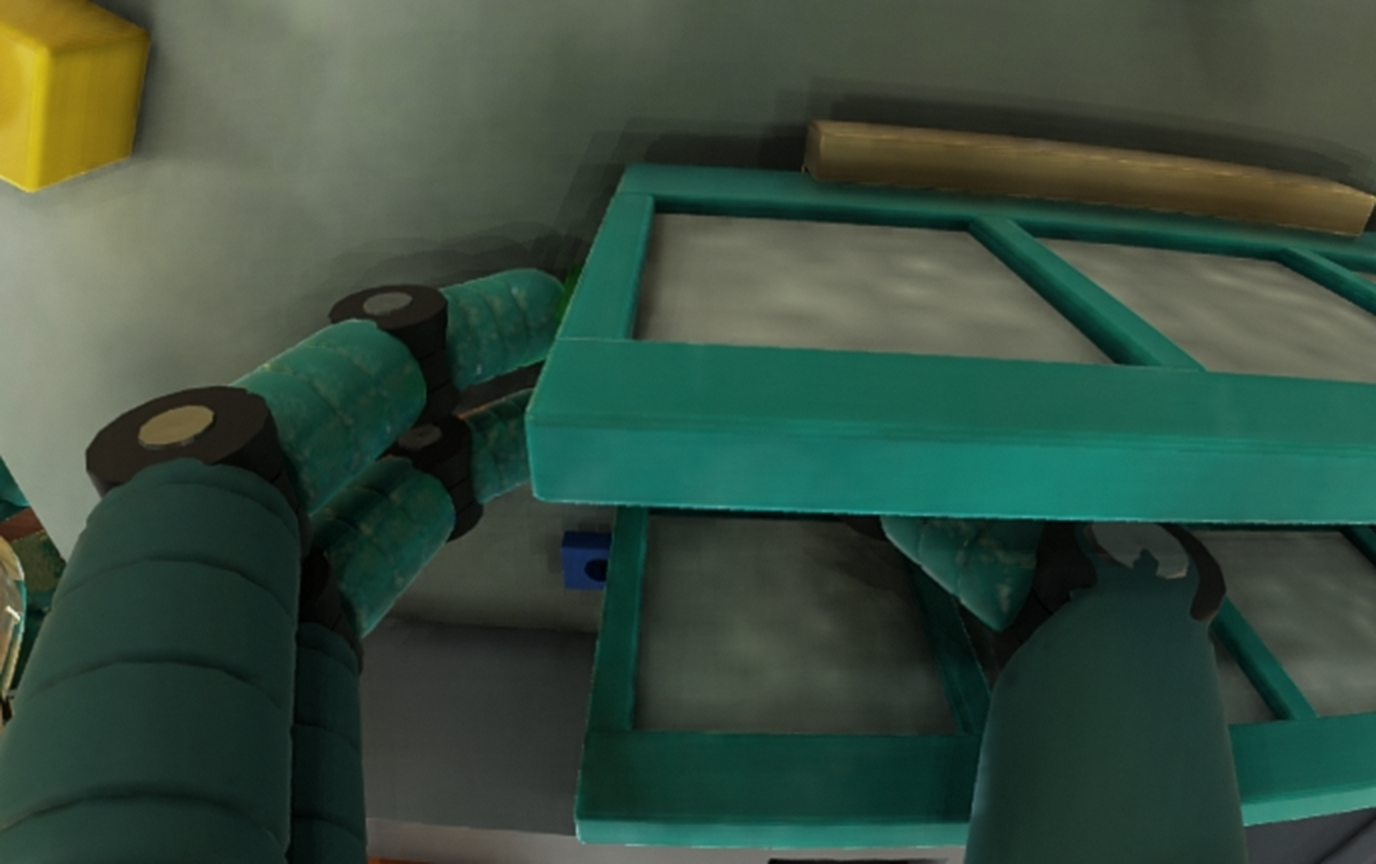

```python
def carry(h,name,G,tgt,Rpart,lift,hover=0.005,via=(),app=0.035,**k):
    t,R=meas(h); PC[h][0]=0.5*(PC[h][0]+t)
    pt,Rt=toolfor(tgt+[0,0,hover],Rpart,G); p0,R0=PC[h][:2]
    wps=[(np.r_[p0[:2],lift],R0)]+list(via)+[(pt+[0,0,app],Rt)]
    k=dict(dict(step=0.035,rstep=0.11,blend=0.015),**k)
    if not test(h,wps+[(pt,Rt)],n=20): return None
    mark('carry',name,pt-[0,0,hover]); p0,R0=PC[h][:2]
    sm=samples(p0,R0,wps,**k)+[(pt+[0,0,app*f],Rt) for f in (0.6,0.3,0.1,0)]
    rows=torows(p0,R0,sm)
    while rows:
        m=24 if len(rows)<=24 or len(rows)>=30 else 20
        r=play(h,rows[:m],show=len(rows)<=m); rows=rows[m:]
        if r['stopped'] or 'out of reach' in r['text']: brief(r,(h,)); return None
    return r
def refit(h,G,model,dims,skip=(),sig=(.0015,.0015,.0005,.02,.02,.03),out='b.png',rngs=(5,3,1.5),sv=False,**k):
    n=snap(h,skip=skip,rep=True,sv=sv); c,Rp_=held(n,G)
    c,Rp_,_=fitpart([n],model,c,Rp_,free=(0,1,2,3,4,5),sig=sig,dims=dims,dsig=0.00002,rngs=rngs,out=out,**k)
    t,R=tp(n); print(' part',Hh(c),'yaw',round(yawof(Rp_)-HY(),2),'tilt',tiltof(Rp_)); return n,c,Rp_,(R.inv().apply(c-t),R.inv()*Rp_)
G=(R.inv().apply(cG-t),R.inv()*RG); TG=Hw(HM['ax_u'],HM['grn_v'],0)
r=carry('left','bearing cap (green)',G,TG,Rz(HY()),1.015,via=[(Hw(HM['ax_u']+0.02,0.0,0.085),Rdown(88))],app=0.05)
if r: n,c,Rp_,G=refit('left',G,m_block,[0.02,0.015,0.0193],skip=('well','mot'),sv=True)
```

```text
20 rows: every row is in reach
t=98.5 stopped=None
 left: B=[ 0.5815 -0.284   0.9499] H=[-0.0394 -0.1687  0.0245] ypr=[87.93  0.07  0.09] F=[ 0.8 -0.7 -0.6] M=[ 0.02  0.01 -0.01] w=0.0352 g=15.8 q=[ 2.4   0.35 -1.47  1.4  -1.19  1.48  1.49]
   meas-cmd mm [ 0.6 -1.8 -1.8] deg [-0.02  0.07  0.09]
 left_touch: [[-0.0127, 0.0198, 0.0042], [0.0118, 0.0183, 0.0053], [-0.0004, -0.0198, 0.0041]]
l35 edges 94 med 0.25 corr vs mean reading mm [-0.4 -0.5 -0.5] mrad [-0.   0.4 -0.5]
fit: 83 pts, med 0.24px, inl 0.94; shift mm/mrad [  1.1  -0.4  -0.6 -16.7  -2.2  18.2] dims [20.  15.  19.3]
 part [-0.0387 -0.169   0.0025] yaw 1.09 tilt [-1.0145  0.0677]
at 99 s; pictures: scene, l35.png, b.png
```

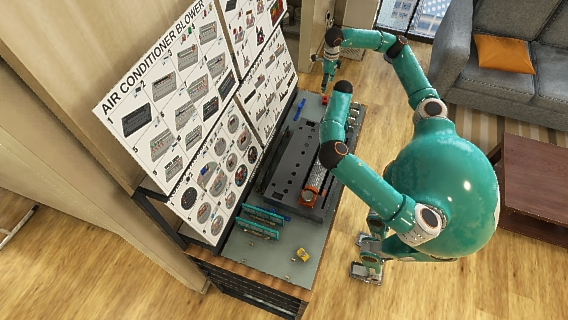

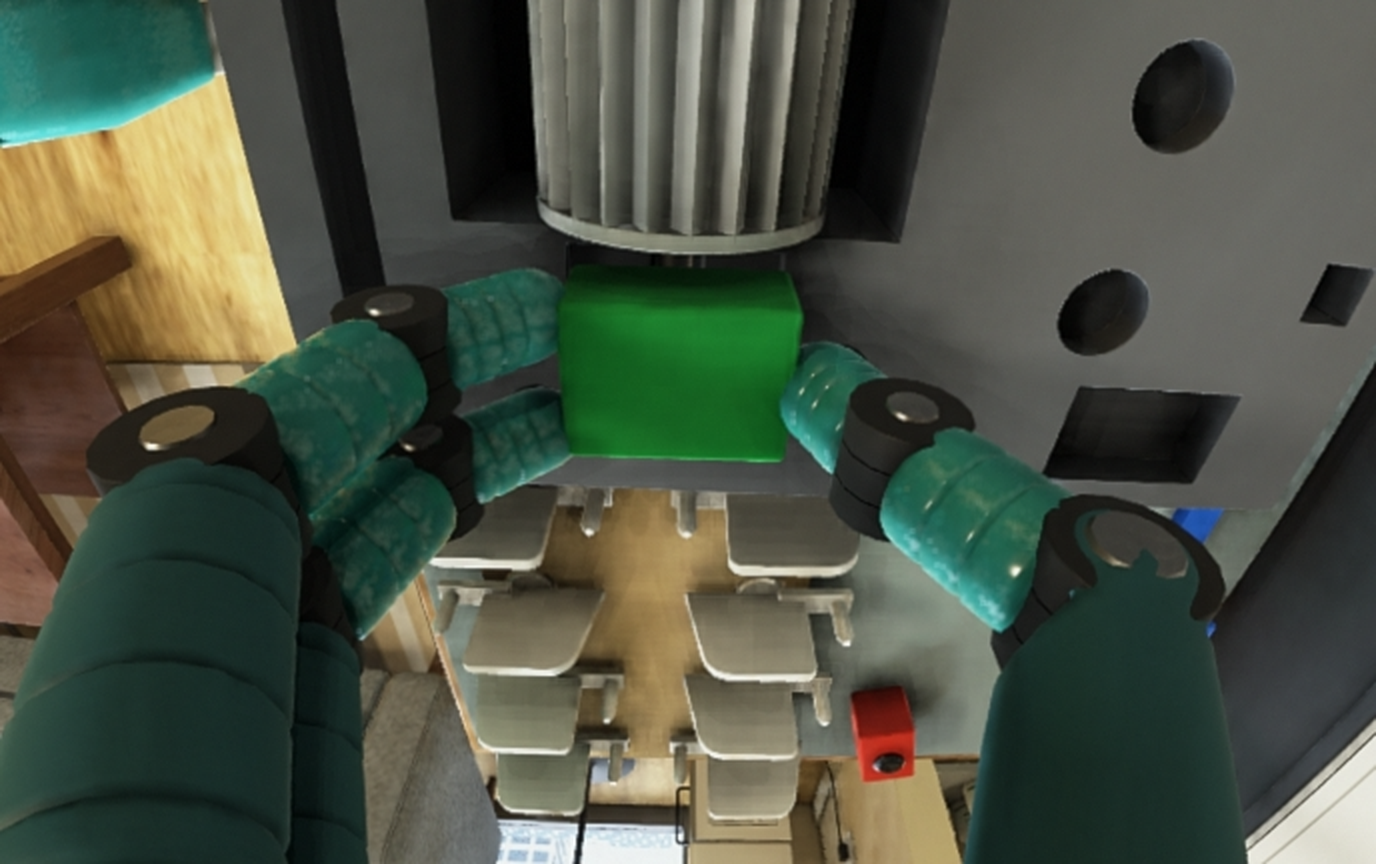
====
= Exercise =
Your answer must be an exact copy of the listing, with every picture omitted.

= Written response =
```python
def carry(h,name,G,tgt,Rpart,lift,hover=0.005,via=(),app=0.035,**k):
    t,R=meas(h); PC[h][0]=0.5*(PC[h][0]+t)
    pt,Rt=toolfor(tgt+[0,0,hover],Rpart,G); p0,R0=PC[h][:2]
    wps=[(np.r_[p0[:2],lift],R0)]+list(via)+[(pt+[0,0,app],Rt)]
    k=dict(dict(step=0.035,rstep=0.11,blend=0.015),**k)
    if not test(h,wps+[(pt,Rt)],n=20): return None
    mark('carry',name,pt-[0,0,hover]); p0,R0=PC[h][:2]
    sm=samples(p0,R0,wps,**k)+[(pt+[0,0,app*f],Rt) for f in (0.6,0.3,0.1,0)]
    rows=torows(p0,R0,sm)
    while rows:
        m=24 if len(rows)<=24 or len(rows)>=30 else 20
        r=play(h,rows[:m],show=len(rows)<=m); rows=rows[m:]
        if r['stopped'] or 'out of reach' in r['text']: brief(r,(h,)); return None
    return r
def refit(h,G,model,dims,skip=(),sig=(.0015,.0015,.0005,.02,.02,.03),out='b.png',rngs=(5,3,1.5),sv=False,**k):
    n=snap(h,skip=skip,rep=True,sv=sv); c,Rp_=held(n,G)
    c,Rp_,_=fitpart([n],model,c,Rp_,free=(0,1,2,3,4,5),sig=sig,dims=dims,dsig=0.00002,rngs=rngs,out=out,**k)
    t,R=tp(n); print(' part',Hh(c),'yaw',round(yawof(Rp_)-HY(),2),'tilt',tiltof(Rp_)); return n,c,Rp_,(R.inv().apply(c-t),R.inv()*Rp_)
G=(R.inv().apply(cG-t),R.inv()*RG); TG=Hw(HM['ax_u'],HM['grn_v'],0)
r=carry('left','bearing cap (green)',G,TG,Rz(HY()),1.015,via=[(Hw(HM['ax_u']+0.02,0.0,0.085),Rdown(88))],app=0.05)
if r: n,c,Rp_,G=refit('left',G,m_block,[0.02,0.015,0.0193],skip=('well','mot'),sv=True)
```

```text
20 rows: every row is in reach
t=98.5 stopped=None
 left: B=[ 0.5815 -0.284   0.9499] H=[-0.0394 -0.1687  0.0245] ypr=[87.93  0.07  0.09] F=[ 0.8 -0.7 -0.6] M=[ 0.02  0.01 -0.01] w=0.0352 g=15.8 q=[ 2.4   0.35 -1.47  1.4  -1.19  1.48  1.49]
   meas-cmd mm [ 0.6 -1.8 -1.8] deg [-0.02  0.07  0.09]
 left_touch: [[-0.0127, 0.0198, 0.0042], [0.0118, 0.0183, 0.0053], [-0.0004, -0.0198, 0.0041]]
l35 edges 94 med 0.25 corr vs mean reading mm [-0.4 -0.5 -0.5] mrad [-0.   0.4 -0.5]
fit: 83 pts, med 0.24px, inl 0.94; shift mm/mrad [  1.1  -0.4  -0.6 -16.7  -2.2  18.2] dims [20.  15.  19.3]
 part [-0.0387 -0.169   0.0025] yaw 1.09 tilt [-1.0145  0.0677]
at 99 s; pictures: scene, l35.png, b.png
```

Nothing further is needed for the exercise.